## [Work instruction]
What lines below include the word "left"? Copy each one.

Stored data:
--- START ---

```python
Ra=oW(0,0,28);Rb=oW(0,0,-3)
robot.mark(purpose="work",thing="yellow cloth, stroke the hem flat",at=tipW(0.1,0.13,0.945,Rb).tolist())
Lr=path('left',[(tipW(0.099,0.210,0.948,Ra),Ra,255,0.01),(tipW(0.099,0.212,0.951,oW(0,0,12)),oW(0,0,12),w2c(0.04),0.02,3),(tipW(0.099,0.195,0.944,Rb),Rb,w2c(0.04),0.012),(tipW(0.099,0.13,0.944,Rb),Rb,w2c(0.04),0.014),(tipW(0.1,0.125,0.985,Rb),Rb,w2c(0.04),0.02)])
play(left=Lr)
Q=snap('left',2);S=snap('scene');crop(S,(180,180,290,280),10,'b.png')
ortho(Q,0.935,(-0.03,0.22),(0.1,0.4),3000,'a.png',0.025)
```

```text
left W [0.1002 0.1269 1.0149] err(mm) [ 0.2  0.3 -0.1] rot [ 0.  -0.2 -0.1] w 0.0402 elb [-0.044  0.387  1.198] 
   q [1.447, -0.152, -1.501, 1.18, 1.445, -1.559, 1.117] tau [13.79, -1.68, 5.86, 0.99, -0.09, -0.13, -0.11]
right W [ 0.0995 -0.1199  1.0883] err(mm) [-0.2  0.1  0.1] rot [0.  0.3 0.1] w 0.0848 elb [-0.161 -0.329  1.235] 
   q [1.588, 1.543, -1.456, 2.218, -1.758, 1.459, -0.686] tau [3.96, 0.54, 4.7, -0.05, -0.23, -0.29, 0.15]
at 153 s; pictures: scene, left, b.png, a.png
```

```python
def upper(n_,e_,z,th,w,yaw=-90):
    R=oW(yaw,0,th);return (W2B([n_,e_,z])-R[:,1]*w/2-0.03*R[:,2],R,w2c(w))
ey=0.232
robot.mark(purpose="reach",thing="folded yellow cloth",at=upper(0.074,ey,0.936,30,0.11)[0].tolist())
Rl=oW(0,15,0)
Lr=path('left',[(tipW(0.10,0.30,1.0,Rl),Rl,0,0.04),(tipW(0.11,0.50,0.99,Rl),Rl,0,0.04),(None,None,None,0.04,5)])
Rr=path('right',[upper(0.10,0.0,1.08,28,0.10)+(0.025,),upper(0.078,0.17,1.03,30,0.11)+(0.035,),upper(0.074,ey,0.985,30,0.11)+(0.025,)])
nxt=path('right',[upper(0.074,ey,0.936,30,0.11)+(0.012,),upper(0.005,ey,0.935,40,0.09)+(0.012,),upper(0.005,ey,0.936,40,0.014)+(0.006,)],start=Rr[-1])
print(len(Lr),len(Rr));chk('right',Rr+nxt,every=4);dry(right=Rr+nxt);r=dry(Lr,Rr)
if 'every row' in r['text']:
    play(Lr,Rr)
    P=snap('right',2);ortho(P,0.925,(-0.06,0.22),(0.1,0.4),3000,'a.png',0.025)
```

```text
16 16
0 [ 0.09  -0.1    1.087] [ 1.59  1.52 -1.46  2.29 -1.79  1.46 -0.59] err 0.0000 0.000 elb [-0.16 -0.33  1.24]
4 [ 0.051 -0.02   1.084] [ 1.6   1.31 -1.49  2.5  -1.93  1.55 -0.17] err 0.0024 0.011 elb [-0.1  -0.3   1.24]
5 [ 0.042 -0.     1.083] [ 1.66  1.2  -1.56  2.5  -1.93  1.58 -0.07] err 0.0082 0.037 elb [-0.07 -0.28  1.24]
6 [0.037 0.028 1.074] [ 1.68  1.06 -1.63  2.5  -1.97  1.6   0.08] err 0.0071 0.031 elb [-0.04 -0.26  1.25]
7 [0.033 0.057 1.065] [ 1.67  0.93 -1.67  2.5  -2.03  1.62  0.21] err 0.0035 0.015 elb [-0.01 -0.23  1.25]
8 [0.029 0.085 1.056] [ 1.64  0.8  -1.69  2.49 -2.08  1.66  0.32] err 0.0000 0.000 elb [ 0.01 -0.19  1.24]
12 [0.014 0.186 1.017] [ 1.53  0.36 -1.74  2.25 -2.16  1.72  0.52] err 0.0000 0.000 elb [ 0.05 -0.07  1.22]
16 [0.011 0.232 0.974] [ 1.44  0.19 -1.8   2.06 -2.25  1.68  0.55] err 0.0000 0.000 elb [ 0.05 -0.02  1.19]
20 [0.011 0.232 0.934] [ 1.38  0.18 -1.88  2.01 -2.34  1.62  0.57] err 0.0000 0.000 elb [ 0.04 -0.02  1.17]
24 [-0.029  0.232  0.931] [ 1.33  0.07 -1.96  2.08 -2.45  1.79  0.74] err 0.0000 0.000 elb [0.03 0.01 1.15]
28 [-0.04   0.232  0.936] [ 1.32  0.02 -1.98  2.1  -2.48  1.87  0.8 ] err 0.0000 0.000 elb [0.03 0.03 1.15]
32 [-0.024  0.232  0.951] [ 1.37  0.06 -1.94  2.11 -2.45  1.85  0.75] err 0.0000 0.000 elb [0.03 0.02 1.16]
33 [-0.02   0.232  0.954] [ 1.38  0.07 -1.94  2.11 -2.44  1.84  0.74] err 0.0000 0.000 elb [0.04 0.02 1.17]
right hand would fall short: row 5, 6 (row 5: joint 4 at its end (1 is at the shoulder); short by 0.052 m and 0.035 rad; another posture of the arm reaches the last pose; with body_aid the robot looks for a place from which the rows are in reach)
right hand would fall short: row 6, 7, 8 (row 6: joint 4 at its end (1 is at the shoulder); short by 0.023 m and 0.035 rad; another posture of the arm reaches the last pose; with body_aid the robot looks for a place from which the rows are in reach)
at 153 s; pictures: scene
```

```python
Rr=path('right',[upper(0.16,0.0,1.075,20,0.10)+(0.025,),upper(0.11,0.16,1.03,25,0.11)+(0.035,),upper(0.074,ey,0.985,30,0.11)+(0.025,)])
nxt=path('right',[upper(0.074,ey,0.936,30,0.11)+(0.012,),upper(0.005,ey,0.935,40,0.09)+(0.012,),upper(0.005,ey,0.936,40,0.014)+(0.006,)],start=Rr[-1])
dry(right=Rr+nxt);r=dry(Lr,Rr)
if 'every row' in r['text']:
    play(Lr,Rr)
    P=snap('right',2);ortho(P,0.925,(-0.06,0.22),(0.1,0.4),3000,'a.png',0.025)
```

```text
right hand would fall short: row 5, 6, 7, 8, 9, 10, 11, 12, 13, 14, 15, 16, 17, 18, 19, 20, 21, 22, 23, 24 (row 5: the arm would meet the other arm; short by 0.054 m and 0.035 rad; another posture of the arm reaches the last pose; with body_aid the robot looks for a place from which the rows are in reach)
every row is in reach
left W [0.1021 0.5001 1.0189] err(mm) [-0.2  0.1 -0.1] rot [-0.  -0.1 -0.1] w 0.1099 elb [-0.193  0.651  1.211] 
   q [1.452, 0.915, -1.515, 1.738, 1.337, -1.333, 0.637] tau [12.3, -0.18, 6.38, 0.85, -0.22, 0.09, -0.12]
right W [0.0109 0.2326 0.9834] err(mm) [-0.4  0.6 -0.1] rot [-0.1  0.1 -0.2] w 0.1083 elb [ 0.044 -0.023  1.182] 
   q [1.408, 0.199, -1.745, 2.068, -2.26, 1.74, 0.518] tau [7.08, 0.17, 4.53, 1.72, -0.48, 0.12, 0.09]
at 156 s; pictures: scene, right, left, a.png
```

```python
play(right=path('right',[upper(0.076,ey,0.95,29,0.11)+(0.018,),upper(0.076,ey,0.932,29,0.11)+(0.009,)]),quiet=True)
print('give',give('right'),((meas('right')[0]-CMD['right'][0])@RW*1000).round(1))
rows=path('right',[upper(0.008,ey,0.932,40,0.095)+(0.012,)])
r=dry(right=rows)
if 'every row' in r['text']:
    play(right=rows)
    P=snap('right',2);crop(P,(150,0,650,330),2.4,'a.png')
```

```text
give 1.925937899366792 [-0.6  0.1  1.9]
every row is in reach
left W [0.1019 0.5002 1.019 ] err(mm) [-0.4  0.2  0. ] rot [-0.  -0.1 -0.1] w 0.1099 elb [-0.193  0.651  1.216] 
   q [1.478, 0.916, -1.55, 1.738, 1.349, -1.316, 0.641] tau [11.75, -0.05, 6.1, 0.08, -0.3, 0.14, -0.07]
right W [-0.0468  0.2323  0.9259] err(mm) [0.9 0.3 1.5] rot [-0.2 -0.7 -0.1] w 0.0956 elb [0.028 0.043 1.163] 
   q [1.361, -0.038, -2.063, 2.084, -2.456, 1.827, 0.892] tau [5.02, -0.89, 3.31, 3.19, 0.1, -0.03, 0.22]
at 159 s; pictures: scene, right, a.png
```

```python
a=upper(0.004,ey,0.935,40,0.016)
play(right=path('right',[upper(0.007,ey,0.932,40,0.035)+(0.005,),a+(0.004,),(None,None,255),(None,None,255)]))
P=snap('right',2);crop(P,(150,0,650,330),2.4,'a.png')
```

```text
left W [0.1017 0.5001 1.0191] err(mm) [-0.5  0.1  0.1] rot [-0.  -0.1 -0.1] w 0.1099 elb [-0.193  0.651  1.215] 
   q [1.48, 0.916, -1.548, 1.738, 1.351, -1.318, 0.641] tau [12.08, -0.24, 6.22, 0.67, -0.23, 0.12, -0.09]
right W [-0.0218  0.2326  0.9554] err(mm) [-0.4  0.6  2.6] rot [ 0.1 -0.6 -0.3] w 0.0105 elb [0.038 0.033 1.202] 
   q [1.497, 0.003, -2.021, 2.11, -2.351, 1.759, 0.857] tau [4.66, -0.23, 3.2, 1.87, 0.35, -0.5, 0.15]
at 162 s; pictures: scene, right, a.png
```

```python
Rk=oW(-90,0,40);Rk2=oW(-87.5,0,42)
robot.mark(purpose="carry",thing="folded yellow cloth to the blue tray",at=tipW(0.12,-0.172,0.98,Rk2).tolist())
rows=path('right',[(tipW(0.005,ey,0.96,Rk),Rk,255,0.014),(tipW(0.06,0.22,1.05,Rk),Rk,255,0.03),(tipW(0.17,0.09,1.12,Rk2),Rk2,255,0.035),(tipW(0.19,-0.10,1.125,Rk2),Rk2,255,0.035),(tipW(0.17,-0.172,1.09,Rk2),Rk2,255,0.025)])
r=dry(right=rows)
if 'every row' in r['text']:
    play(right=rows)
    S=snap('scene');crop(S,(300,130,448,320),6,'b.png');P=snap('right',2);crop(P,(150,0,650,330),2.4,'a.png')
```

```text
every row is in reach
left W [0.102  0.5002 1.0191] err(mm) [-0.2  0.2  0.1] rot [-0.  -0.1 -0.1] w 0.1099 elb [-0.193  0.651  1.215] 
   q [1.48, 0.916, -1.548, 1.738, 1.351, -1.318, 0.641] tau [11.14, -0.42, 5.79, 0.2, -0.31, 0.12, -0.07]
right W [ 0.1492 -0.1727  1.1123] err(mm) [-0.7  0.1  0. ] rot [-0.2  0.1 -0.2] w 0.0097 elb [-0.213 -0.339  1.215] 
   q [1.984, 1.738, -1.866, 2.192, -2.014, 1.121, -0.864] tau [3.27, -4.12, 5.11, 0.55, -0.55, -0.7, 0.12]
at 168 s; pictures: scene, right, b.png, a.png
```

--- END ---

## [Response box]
Lr=path('left',[(tipW(0.099,0.210,0.948,Ra),Ra,255,0.01),(tipW(0.099,0.212,0.951,oW(0,0,12)),oW(0,0,12),w2c(0.04),0.02,3),(tipW(0.099,0.195,0.944,Rb),Rb,w2c(0.04),0.012),(tipW(0.099,0.13,0.944,Rb),Rb,w2c(0.04),0.014),(tipW(0.1,0.125,0.985,Rb),Rb,w2c(0.04),0.02)])
play(left=Lr)
Q=snap('left',2);S=snap('scene');crop(S,(180,180,290,280),10,'b.png')
left W [0.1002 0.1269 1.0149] err(mm) [ 0.2  0.3 -0.1] rot [ 0.  -0.2 -0.1] w 0.0402 elb [-0.044  0.387  1.198] 
at 153 s; pictures: scene, left, b.png, a.png
Lr=path('left',[(tipW(0.10,0.30,1.0,Rl),Rl,0,0.04),(tipW(0.11,0.50,0.99,Rl),Rl,0,0.04),(None,None,None,0.04,5)])
left W [0.1021 0.5001 1.0189] err(mm) [-0.2  0.1 -0.1] rot [-0.  -0.1 -0.1] w 0.1099 elb [-0.193  0.651  1.211] 
at 156 s; pictures: scene, right, left, a.png
left W [0.1019 0.5002 1.019 ] err(mm) [-0.4  0.2  0. ] rot [-0.  -0.1 -0.1] w 0.1099 elb [-0.193  0.651  1.216] 
left W [0.1017 0.5001 1.0191] err(mm) [-0.5  0.1  0.1] rot [-0.  -0.1 -0.1] w 0.1099 elb [-0.193  0.651  1.215] 
left W [0.102  0.5002 1.0191] err(mm) [-0.2  0.2  0.1] rot [-0.  -0.1 -0.1] w 0.1099 elb [-0.193  0.651  1.215] 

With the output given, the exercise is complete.